An R&D tax credit, for example, would do more for American workers and businesses as a whole than a 40% tax credit for an industry that already pays very little in taxes.

Vocational education

U.S. schools almost completely tossed away vocational training in high school. Requiring college degrees for retail and service jobs led a generation of young high school grads into majors like psychology and history. While it is of course wonderful for someone who is passionate about history to study history, many of these recent grads weren’t passionate about studying anything.

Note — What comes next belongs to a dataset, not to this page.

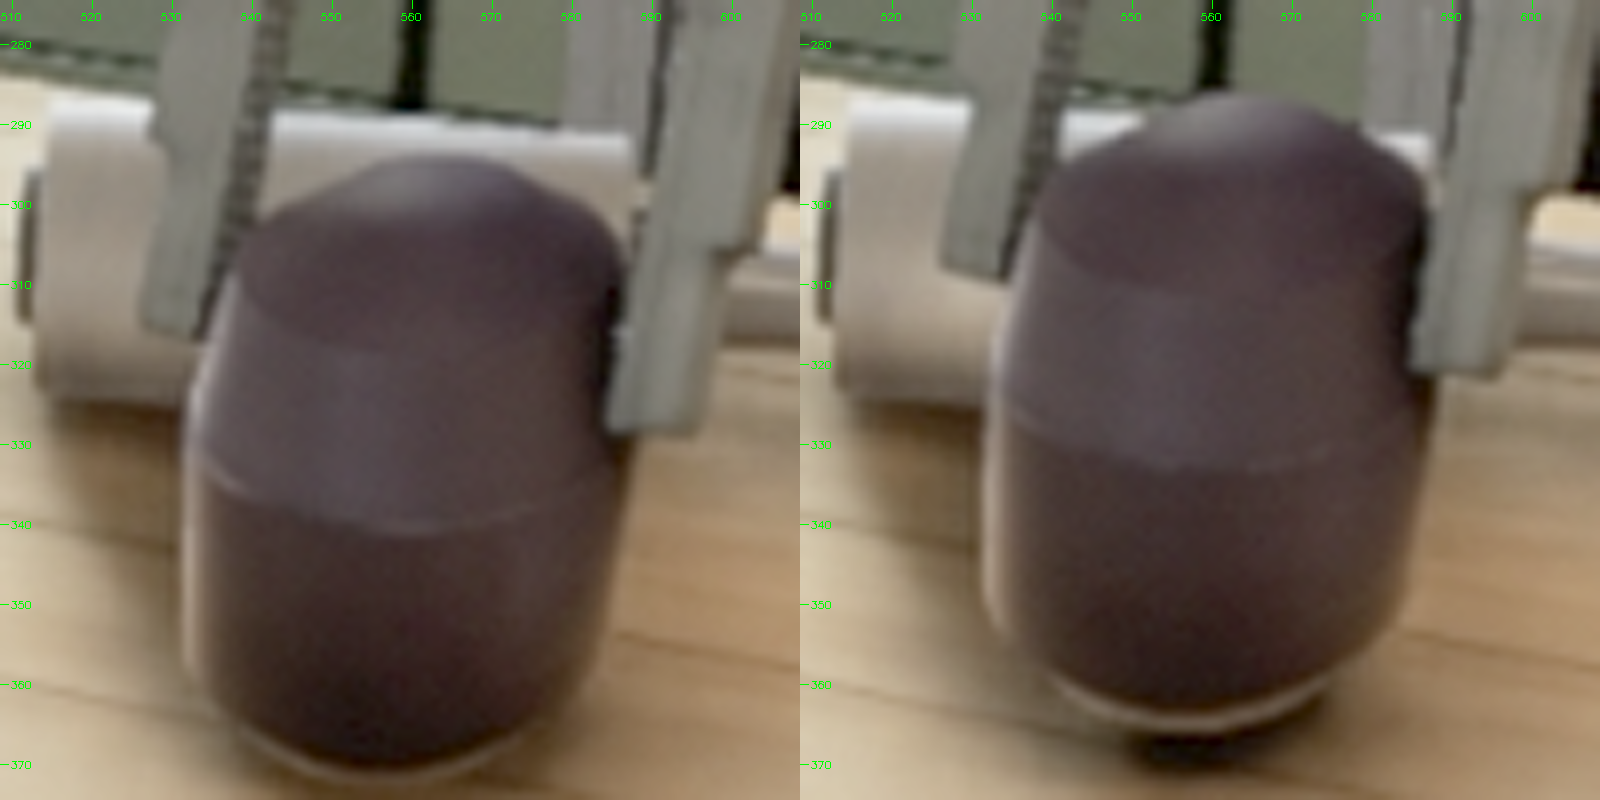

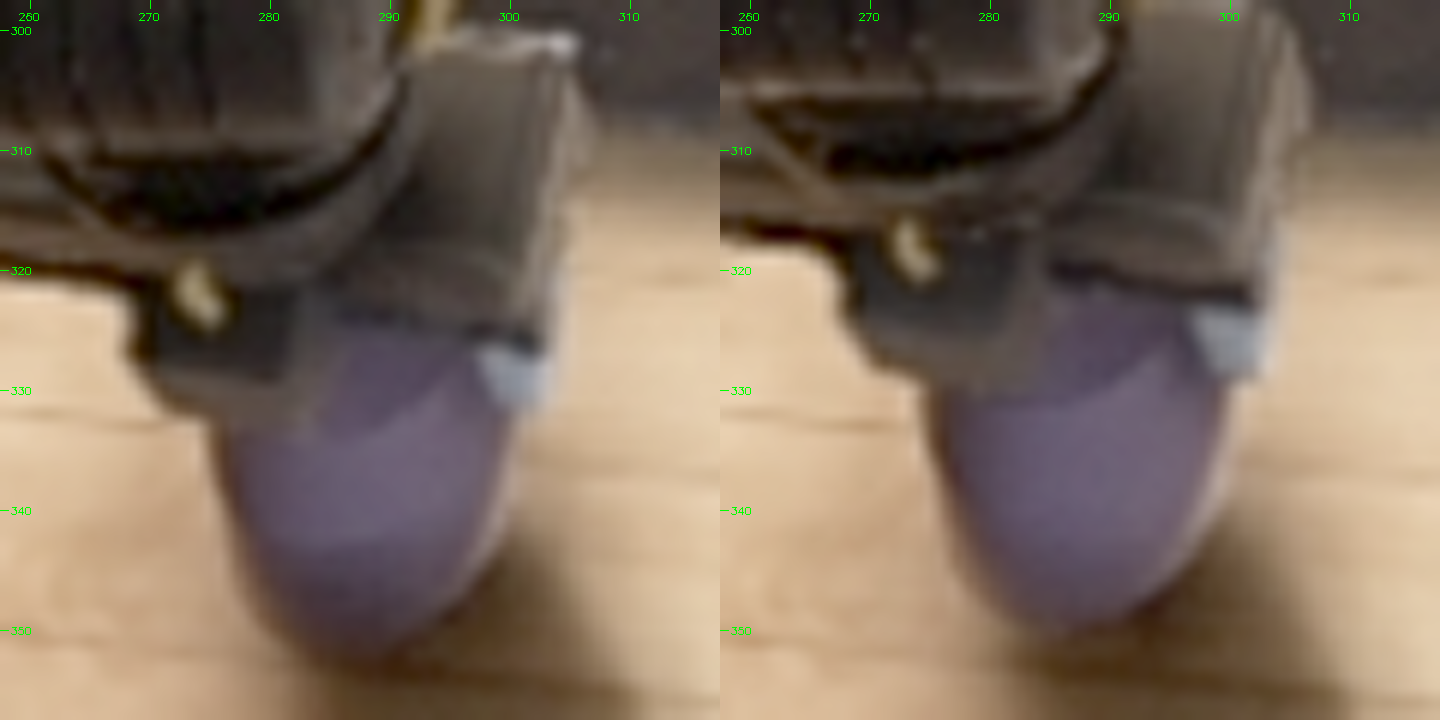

Paid apprenticeships would have been more satisfying for these students than getting a degree in a major they chose mostly because it didn’t require math.

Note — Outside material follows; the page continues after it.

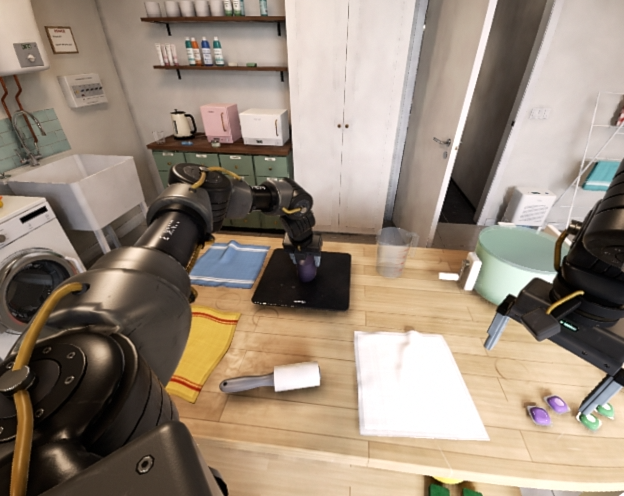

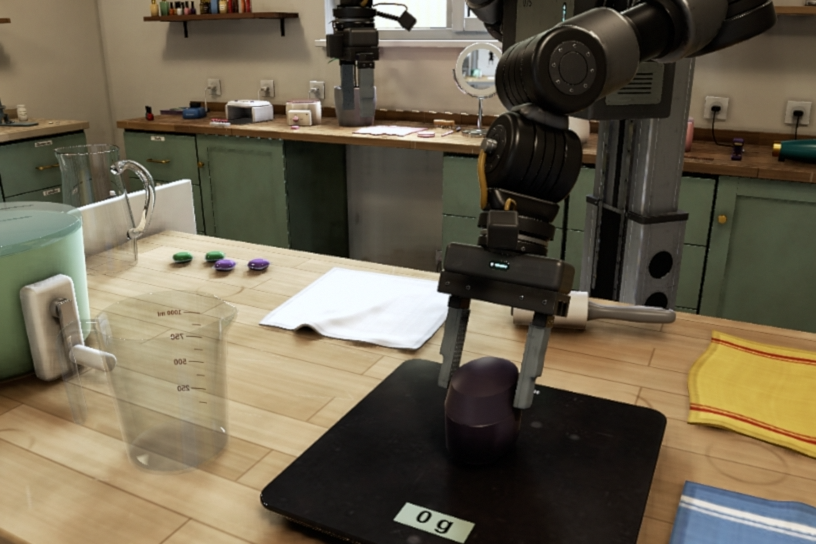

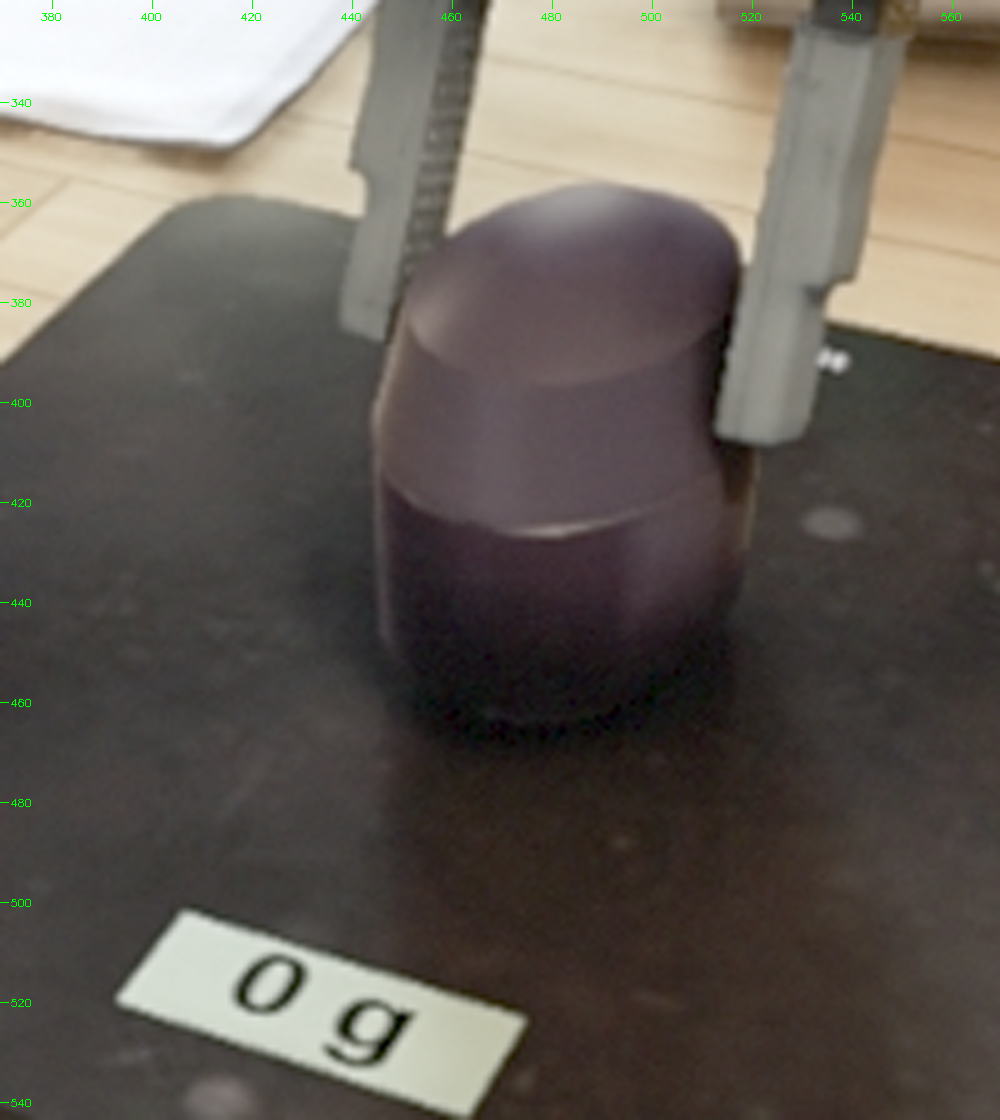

Having a strong enough background in math that they could choose any major would have been more  satisfying for those who were suited to college.

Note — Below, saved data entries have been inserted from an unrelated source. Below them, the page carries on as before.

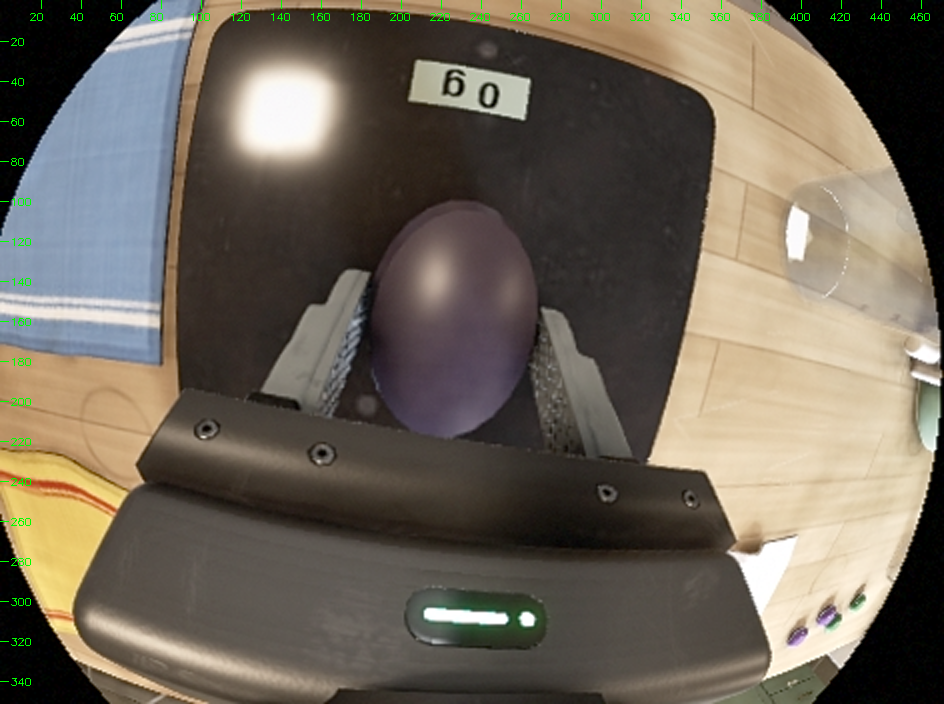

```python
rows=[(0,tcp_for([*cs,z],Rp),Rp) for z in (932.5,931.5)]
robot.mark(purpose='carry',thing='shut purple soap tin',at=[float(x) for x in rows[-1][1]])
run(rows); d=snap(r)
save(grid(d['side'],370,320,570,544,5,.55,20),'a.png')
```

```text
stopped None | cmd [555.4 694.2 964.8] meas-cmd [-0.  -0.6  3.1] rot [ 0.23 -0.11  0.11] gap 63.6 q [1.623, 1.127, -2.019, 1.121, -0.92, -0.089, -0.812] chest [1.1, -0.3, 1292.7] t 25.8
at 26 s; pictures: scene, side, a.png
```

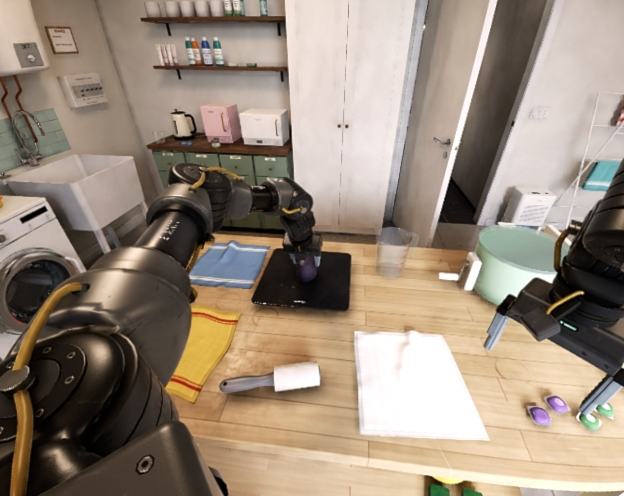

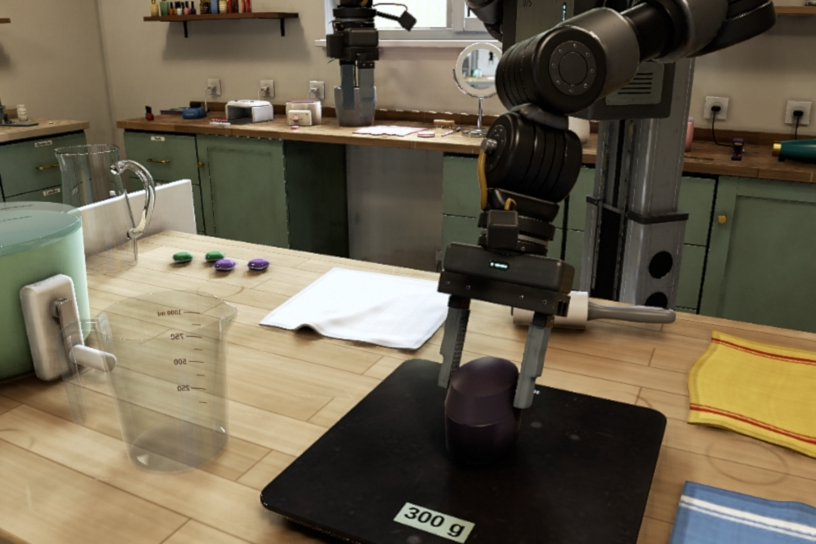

Getting a certificate for their skills would have been more satisfying than getting a degree that qualified them to become baristas.

Infrastructure support

Over the past three decades, the United States has spent half as much of our GDP on infrastructure as other industrialized nations. The results can be seen in our roads and bridges, but there’s more to infrastructure support. Roads and bridges are essential, but there are areas outside of logistics that also need shoring up. Electricity and telecommunications are the lifeblood of manufacturing.

Manufacturers also consume about one third of the energy in the United States. Innovation in the energy sector can help U.S. manufacturers be more competitive worldwide.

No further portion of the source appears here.